Goya Foods and president CEO Bob Unanue revealed that after Rep. Alexandria Cortez (D-NY) echoed a call for a boycott of Goya products back in July because Unanue supported President Trump, his company named her “Employee of the Month” because sales rose so dramatically. Unanue had visited the White House, where he stated, “We’re all truly blessed at the same time to have a leader like President Trump, who is a builder.” That prompted Julian Castro, former Housing and Urban Development secretary in the Obama administration, to tweet that Goya Foods “has been a staple of so many Latino households for generations. Now their CEO, Bob Unanue, is praising a president who villainizes and maliciously attacks Latinos for political gain. Americans should think twice before buying their products.”

Unanue was interviewed on The Michael Berry Show, where Berry commented: “When you see the radical plans like the Green New Deal, when you hear politicians like AOC spouting these things off, agriculture is a major employer in this country but it’s also a major consumer of energy, as you noted earlier. It’s an intensive process for labor and energy. And they are talking about things that would drive the cost of energy through the roof in some cases making it prohibitive for marginal players. How much does that concern you and how much do you feel the need to step up and say, “Hey, guys, you want me to lay off these thousands of employees because that’s what would have to happen?”

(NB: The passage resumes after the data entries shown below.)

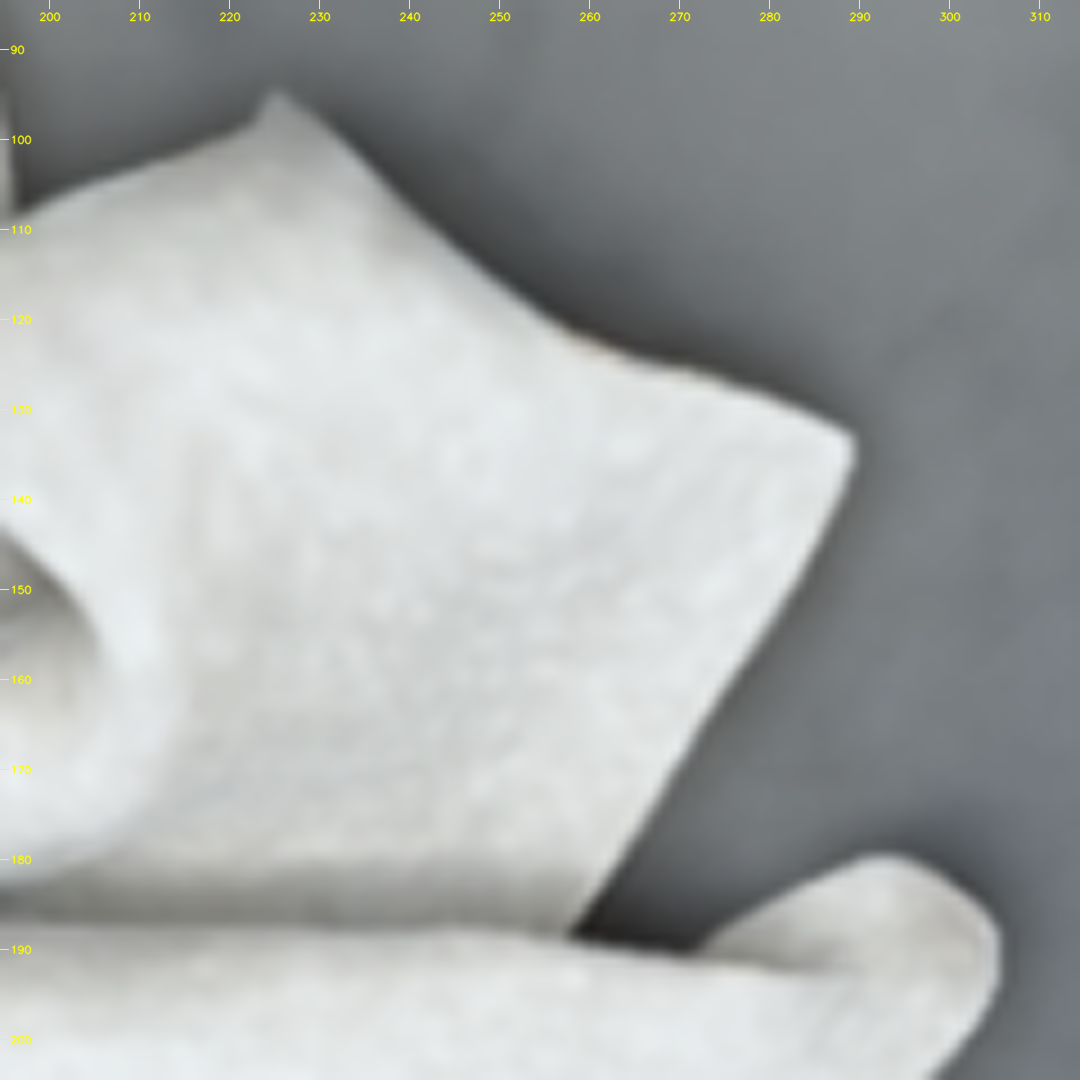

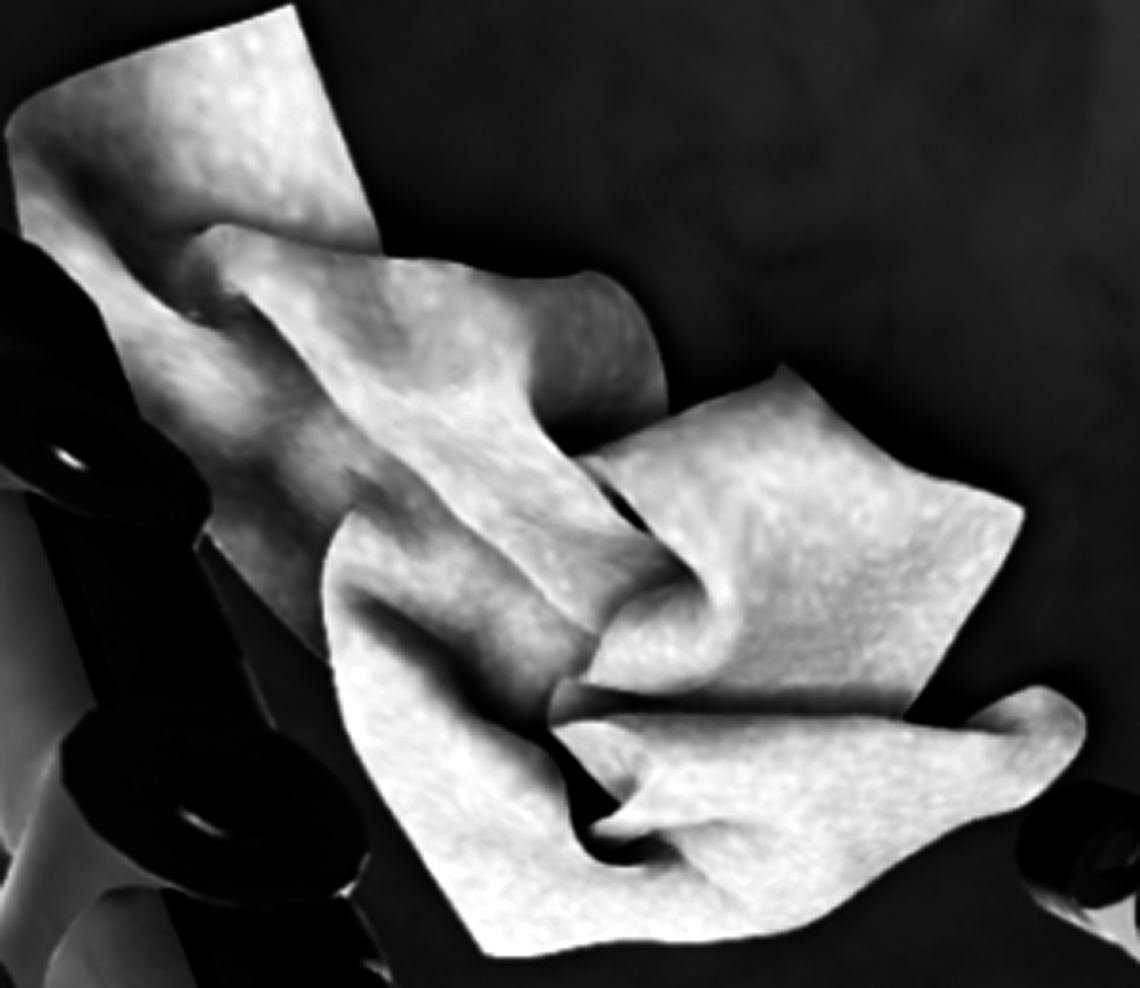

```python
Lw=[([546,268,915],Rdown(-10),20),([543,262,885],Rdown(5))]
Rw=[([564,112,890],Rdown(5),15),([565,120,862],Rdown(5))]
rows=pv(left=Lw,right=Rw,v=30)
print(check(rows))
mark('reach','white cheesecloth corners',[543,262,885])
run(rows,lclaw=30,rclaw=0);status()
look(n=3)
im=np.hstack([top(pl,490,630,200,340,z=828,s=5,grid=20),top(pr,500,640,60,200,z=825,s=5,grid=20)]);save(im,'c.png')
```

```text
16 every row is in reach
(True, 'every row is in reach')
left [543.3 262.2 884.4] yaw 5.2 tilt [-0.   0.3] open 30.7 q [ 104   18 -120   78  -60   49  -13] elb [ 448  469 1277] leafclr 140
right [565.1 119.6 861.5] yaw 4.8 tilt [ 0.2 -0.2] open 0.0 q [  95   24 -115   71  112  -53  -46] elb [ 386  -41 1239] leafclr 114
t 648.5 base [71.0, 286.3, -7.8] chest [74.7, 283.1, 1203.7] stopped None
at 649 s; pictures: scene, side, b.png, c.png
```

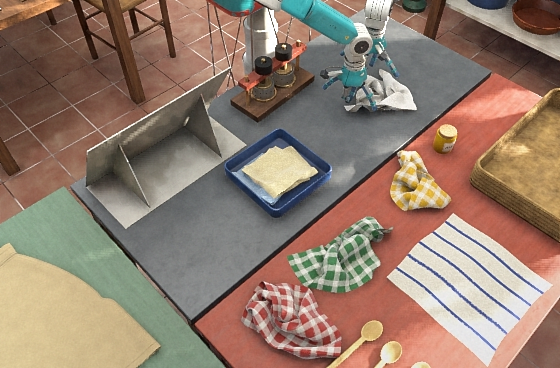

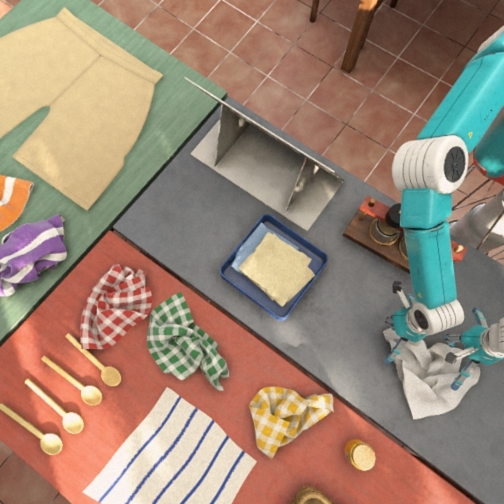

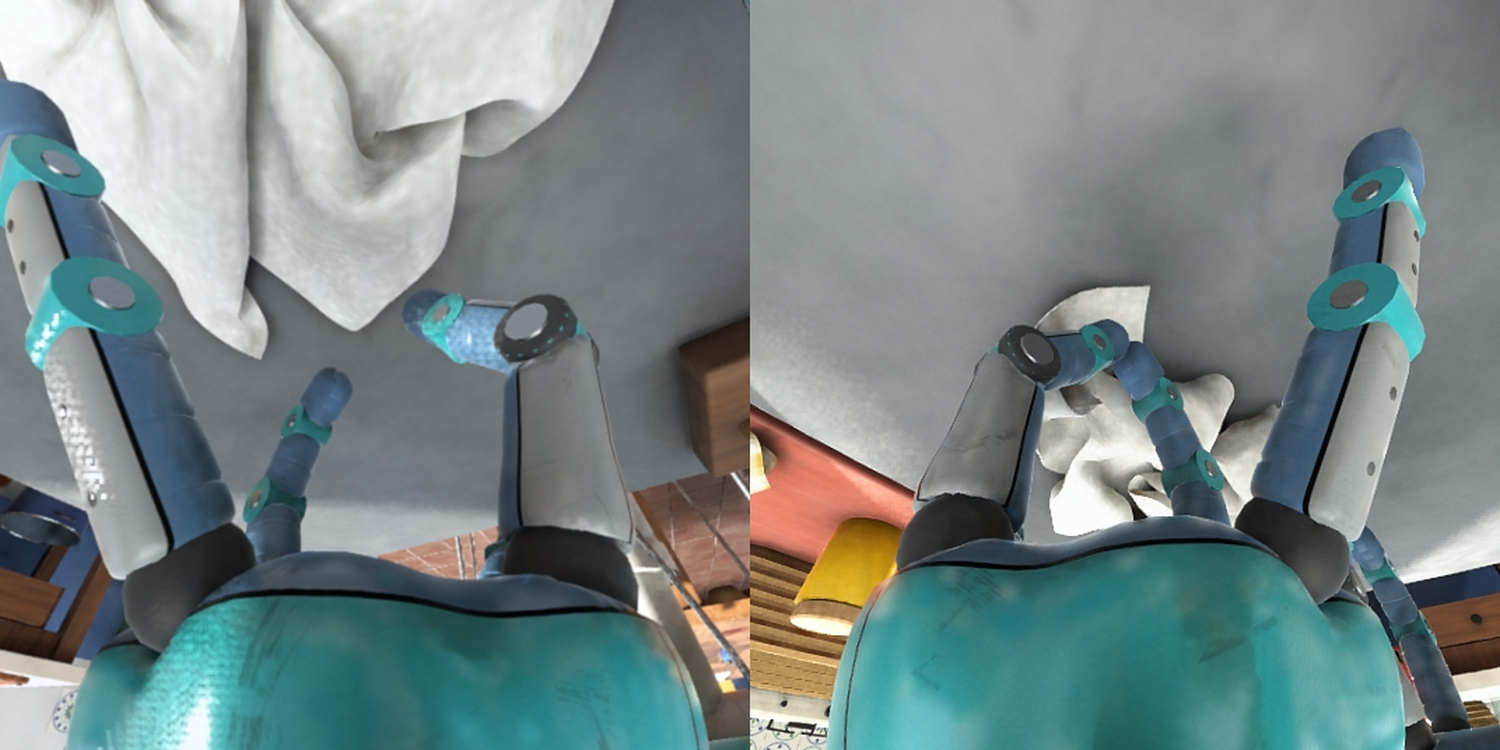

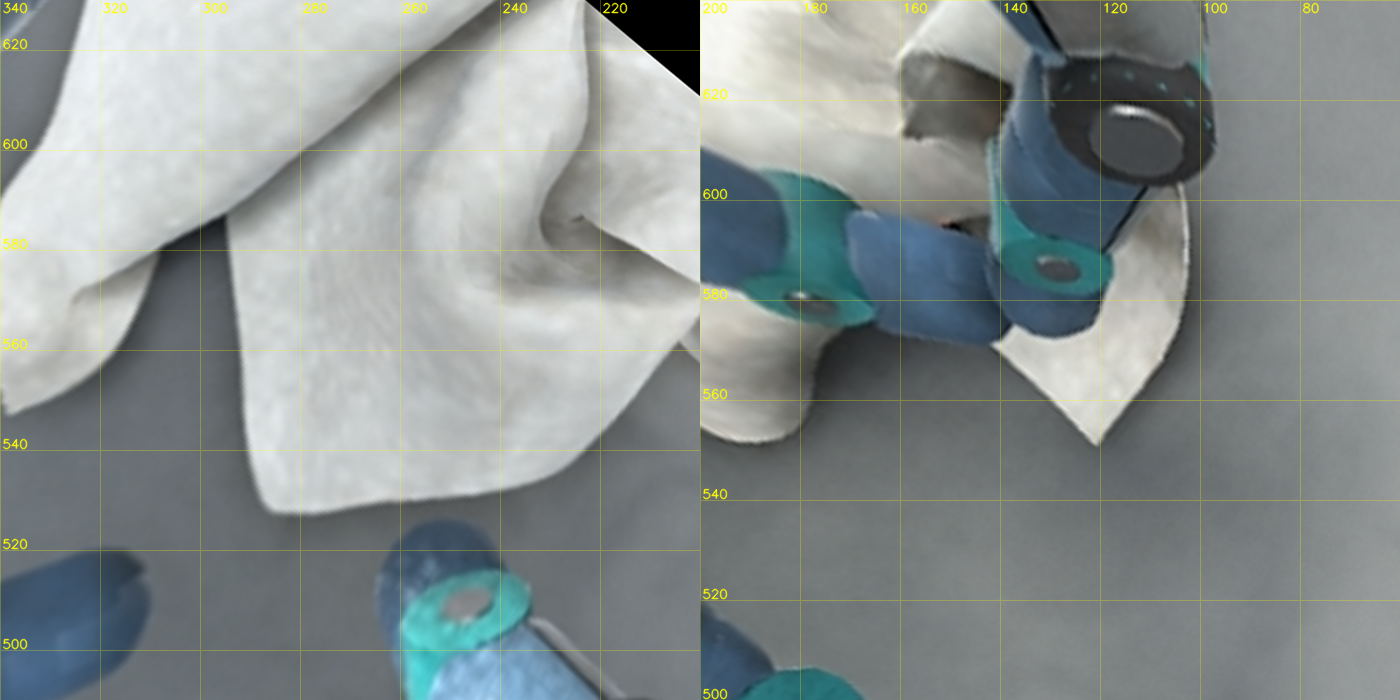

Unanue replied: “You know, communism works until you run out of other people’s money to spend. We’re not going to be able to do that. It’s interesting that AOC was one of the first people to step in line to boycott Goya; go against her own people, as supposedly a Puerto Rican woman, to go against people of her own Latin culture. She’s naïve. To some extent I can understand AOC; she’s young; she’s naïve; she doesn’t get it. But you’ve got someone like (Bernie) Sanders, who’s older than us, older than me, and he still doesn’t get it.” “We still have to chat with AOC; I love her,” Unanue continued.

“She was actually our Employee of the Month; I don’t know if you know about this, but when she boycotted us, our sales actually increased 1,000%. So we gave her an honorary — we never were able to hand it to her but she got Employee of the Month for bringing attention to GOYA and our adobo. Actually our sales of adobo did very well after she said ‘Make your own Adobo.’” Berry wondered, “Was it P.T. Barnum who said, ‘Say what you want just spell my name right. All publicity is good publicity.” Unanue replied, “She’s our hero. She helped boost sales tremendously.”